Three years ago we asked ourselves, “How can natural language processing (NLP) and machine learning technologies help digital democracy platforms?” CitizenLab developed a feature that realizes just that.
In 2022, we released our “Insights” feature to help our clients analyze and categorize community feedback on their community engagement platforms. This is particularly valuable for local governments that gather text-heavy engagements on a wide range of topics. With the help of auto-tagging, community engagement managers can easily process thousands of qualitative inputs within minutes, freeing up valuable time and resources for deeper and more continuous engagement.
We believe this is just the beginning. Community engagement is more than just processing community input into categories or counting the number of posts. That’s why we have also built a visual keyword map using NLP and artificial intelligence (AI) capabilities built into our platform. The keyword map lets you go beyond auto-tagging and enables you to visually uncover community insights.

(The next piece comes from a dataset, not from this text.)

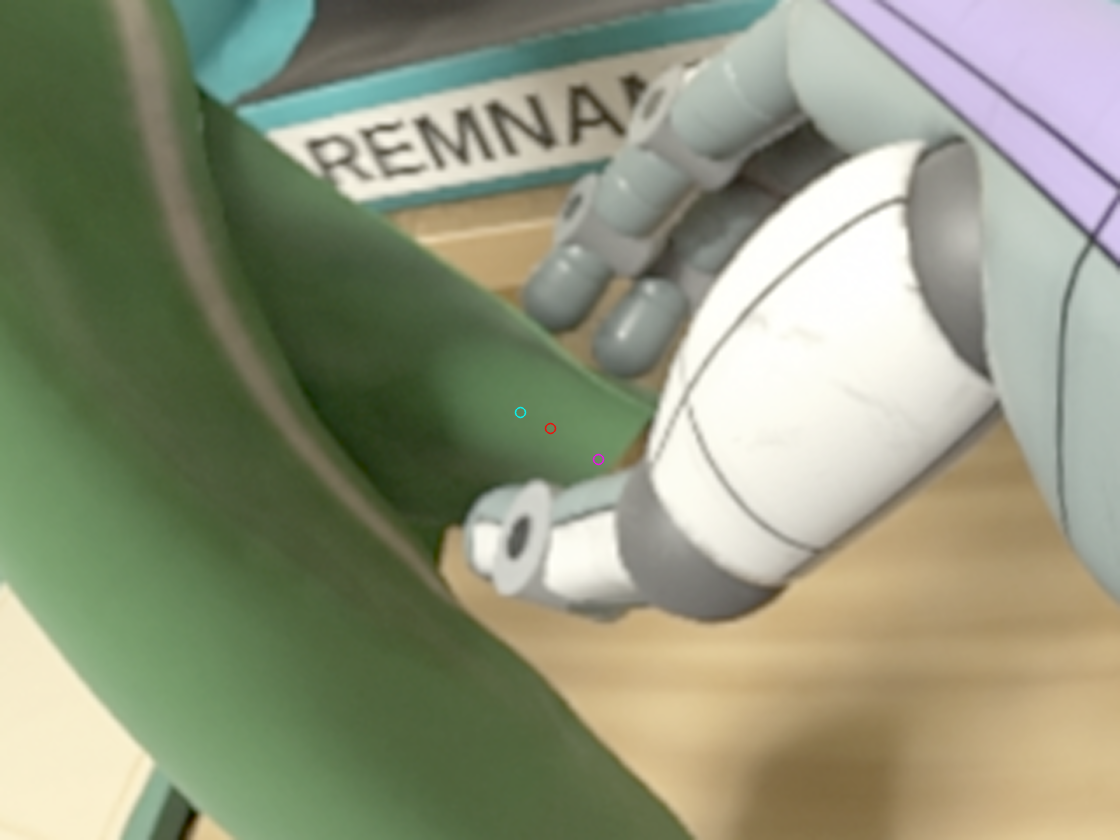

Here are four ways cities can leverage our Insights tool
AI helps you process qualitative inputs
With the help of AI and NLP, our tool reads the deeper meaning and context behind each post. It can determine whether a particular post is semantically related to a category and provide recommendations.
By clicking on the button – community managers can get recommendations of the posts’ relevant categories
This helps our community engagement managers efficiently process text input that they gathered from their community. For engagement projects with hundreds of inputs, it can be resource-intensive to process, analyze, and uncover the insights. With our platform, community engagement managers get recommendations of the posts’ relevant categories with a click of a button.
Visually explore what people are talking about
We use an NLP model to analyze the most popular keywords or concepts that are being discussed within the community. The most popular keywords are then visualized on a map relative to their importance and clustered together with keywords that appear together repeatedly.
Community managers can have an overview of all the trending keywords within the community
The visual representation helps community managers quickly understand what people are discussing within the community and group the themes in order of importance. The community manager can then quickly see what the trends, changes, and gaps are in the current project and decide whether a detailed analysis is necessary for the next steps.
Remove bias from data sorting
The map shows the keywords that are discussed frequently together in the same area of the map. This group of keywords shows the key topics or themes discussed within the community. The community managers can then interact with the map to select keywords, create tags, filter, or search posts.
Community managers can interact with keywords, create tags, filter and search for posts easily
This helps community managers process input intuitively on the map instead of going through individual posts on a tedious spreadsheet. More importantly, there is no longer the need for community managers to have a predefined list of categories which removes any potential for bias and focuses on what the community is truly identifying as priorities.
AI offers an inclusive overview of the community
The more frequently a keyword is mentioned, the more central and visually prominent it becomes, which helps community managers easily spot key topics of interest. Beyond showing what the main trending topics are, our keyword map also clusters keywords that may not be part of the larger discussion. For instance, one client’s urban planning project showed that the majority interest was around parks and nature, but a related group of keywords about student life was also clustered at the corner of the keyword map. In turn, this could influence the urban planning project, as well as how and for whom it was designed. By showing both highly-trending as well as ancillary topics, our platform helps community engagement managers be more inclusive in their analysis.
Community managers can easily spot minority interests within the community on the map
This helps community managers easily spot minority interests within the community and further analyze what their needs are.
What’s next for CitizenLab’s Community Insights?
Our Insights feature currently works in 16 languages, including; English, Dutch, German, French, Spanish, Arabic, and Polish. We are working on improving the accuracy of the current languages and adding support for more languages. Additionally, we are exploring how we can leverage the tool further by extending it to surveys, comment analysis, and other qualitative inputs the platform collects.
Look out for more exciting updates in the coming weeks/months!